The crime for which Rousseff was convicted was not a mere “accounting irregularity.” It was a transgression of constitutional rules limiting the government’s ability to arbitrarily indebt the nation. It was a transgression on the people’s political right to exercise control over the public funds. Governmental misuse of federal banks for irregular financing is an illegal practice for very valid reasons. The issuance of bad credit can lead banks to insolvency, which, as shown by the 2008 global economic crisis, can collapse entire economies. The practice, if it were not illegal, would also allow governments to spend much more during election years than is permitted by the budgetary law. The strategy, which was illegally adopted by Rousseff’s government in 2014, configures the use of state apparatuses to increase a political party’s chance of being reelected – a real assault on the democratic order, which requires and guarantees fair elections. Even if the strategy were unsuccessful and the party were not reelected, the next government would be responsible for covering the bill, hindering its abilities to govern and possibly forcing Congress to raise taxes to solve the situation.

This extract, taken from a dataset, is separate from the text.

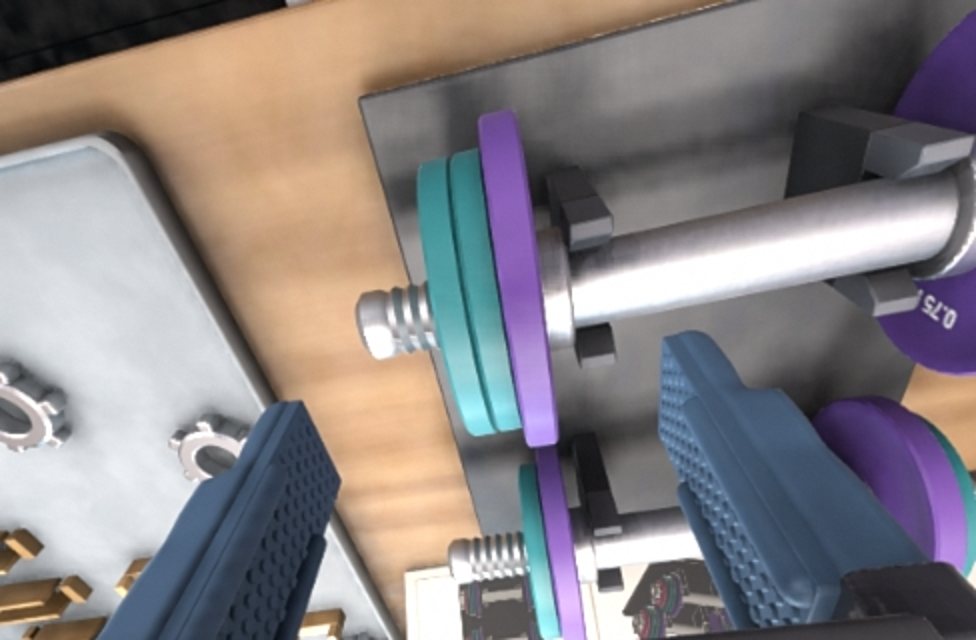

Finally, there is a reason why taxes, budget, and other governmental financial commitments must be approved by Congress. Doing otherwise would be inherently anti-democratic. If taxes are the price people pay to guarantee the enforcement of their constitutional rights and for taking part in the benefits of civilization, and if there is justification for using them to finance investments that are necessary and advantageous to society, then it is natural that those who approve the investment decisions be the elected congressional members representing the citizens from every region of the nation. Since credit transactions must eventually be settled by the public budget, interest included, it is logical that the Brazilian Constitution requires that Congress approve such commitments. When the executive branch engages in such practices without congressional approval, it is violating the people’s democratic right to control, through their elected representatives, the use of the money they paid in taxes. According to Ludwig von Mises, the law and the budget are the two pillars of democratic governance, and there’s no possibility for democratic order without congressional regulation over the executive budget. While the leaders of anti-democratic countries base their budget allocation decisions on what they arbitrarily believe to be necessary for the people, in democratic countries the mandate of the people to regulate the use of these funds is granted to Congress through free, regular elections. When the holders of executive power violate this mandate, they are engaging in the anti-democratic type of governance wherein the executive leaders claim to know the needs of the people better than their elected representatives. Impeachment, in conjunction with the vote of no confidence, is one of the efficient tools modern constitutions provide to prevent this violation of democratic rights. Rather than a coup, an act of taking power that has been repeated many times in many places in the past millennia, Rousseff’s impeachment is something that could only have occurred in relatively modern times. It would have been impossible if the Brazilian Constitution did not guarantee the people the right of democratic control over the federal budget and the means to enact punitive measures on administrations violating this right. It would have been impossible without the long and arduous historical evolution of the restraint of executive power in favor of civil and political rights.